Author:
Bhattacharya Tanmoyee,Khare Deepak,Arora Manohar
Abstract
AbstractIt is a great challenge to obtain reliable gridded meteorological data in some data-scarce and complex territories like the Himalaya region. Less dense observed raingauge data are unable to represent rainfall variability in the Beas river basin of North-Western Himalaya. In this study four reanalyses (MERRA, ERA-Interim, JRA-55 and CFSR) and one global meteorological forcing data WFDEI have been used to evaluate the potential of the products to represent orographic rainfall pattern of Beas river basin using hydrology model.
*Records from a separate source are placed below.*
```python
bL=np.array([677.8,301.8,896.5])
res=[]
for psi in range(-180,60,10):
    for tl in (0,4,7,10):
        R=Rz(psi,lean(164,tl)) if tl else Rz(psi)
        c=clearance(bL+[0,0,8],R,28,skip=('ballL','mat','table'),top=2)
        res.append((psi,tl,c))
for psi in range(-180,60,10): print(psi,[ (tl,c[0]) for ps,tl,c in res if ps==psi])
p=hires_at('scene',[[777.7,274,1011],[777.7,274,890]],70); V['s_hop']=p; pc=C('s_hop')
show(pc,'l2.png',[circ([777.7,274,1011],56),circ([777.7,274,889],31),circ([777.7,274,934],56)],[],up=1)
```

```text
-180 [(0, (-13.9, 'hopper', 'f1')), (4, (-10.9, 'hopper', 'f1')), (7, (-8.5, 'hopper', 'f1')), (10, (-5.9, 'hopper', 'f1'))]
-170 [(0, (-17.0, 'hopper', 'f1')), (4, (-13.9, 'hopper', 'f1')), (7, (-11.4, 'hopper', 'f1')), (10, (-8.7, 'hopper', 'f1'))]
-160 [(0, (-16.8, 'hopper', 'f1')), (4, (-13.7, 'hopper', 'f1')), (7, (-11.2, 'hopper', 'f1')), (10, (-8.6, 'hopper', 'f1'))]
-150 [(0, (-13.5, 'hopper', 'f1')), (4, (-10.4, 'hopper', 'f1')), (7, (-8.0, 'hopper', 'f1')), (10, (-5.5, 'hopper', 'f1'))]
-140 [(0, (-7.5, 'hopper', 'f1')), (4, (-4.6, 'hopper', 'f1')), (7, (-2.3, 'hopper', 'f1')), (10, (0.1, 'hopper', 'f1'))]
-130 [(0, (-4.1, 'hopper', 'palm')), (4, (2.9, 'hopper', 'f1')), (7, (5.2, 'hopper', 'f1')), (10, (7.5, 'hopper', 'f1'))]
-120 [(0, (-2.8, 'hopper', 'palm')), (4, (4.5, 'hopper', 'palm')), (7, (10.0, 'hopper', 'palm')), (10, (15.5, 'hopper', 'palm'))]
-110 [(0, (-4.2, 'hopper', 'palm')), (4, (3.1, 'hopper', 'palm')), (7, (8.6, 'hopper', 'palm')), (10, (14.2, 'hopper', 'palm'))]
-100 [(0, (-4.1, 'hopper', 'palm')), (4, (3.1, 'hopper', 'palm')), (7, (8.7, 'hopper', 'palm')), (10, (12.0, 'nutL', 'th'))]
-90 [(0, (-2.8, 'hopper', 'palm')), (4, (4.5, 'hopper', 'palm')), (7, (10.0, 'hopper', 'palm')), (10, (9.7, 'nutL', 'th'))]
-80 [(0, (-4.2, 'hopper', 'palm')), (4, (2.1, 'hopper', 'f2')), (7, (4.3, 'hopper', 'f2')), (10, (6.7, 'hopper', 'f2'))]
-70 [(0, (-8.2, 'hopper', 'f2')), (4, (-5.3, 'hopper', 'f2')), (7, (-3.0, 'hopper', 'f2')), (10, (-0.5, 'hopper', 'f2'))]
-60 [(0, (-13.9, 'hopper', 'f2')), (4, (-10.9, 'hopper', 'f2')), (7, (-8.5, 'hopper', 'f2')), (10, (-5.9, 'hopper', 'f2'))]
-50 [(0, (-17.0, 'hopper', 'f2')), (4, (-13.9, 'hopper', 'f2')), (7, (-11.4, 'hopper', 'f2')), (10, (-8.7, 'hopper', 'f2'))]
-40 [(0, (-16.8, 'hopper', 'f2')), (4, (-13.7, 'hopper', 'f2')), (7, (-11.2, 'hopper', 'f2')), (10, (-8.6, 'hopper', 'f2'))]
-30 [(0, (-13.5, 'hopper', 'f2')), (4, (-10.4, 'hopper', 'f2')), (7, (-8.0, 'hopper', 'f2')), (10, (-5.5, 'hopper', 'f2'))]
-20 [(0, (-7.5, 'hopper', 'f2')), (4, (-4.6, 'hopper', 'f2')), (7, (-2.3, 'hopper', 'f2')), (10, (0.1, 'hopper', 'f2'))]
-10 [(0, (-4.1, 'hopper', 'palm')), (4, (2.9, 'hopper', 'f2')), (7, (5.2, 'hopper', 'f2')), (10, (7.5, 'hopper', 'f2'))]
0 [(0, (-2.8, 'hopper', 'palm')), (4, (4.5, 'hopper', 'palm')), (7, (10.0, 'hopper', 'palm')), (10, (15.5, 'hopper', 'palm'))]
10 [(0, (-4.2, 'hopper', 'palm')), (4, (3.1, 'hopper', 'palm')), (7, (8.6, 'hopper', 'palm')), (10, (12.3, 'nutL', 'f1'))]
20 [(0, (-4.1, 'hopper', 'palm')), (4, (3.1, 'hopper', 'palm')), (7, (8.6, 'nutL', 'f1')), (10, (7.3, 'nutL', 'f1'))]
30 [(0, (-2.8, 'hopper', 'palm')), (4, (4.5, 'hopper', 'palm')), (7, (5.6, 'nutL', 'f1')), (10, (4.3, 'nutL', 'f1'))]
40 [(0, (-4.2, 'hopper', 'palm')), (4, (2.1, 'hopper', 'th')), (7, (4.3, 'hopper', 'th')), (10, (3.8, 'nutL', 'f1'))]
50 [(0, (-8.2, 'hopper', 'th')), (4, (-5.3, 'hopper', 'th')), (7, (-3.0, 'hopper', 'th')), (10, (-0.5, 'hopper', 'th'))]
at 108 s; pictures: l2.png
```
The modeled climate data have compared with observed climate data for a long term basis. A comparison of various rainfall and temperature products helps to determine uniformity and disparity between various estimates. Results show that all temperature data have a good agreement with gridded observed data. ERA-Interim temperature data is better in terms of bias, RMSE (Root Mean Square Error), and correlation compared to other data. On the other hand, MERRA, ERA-Interim and JRA-55 models have overestimated rainfall values, but CFSR and WFDEI models have underestimated rainfall values to the measured values. Variable Infiltration Capacity (VIC), a macroscale distributed hydrology model has been successfully applied to indirectly estimate the performance of five gridded meteorological data to represent Beas river basin rainfall pattern. The simulation result of the VIC hydrology model forced by these data reveals that the discharge of ERA-Interim has a good agreement with observed streamflow. In contrast there is an overestimated streamflow observed for MERRA reanalysis estimate. JRA-55, WFDEI, and CFSR data underestimate the streamflow. The reanalysis products are also poor in capturing the seasonal hydrograph pattern. The ERA-Interim product better represents orographic rainfall for the Beas river basin. The reason may be the ERA-Interim uses a four-dimensional variational analysis model during assimilation. The major drawback of MERRA is the non-inclusion of observed precipitation data during assimilation and modeling error. The poor performance of JRA-55, CFSR and WFDEI is due to the gauge rainfall data assimilation error. This research finding will help for broader research on hydrology and meteorology of the Himalayan region.
Publisher
Springer Science and Business Media LLC
Cited by
23 articles.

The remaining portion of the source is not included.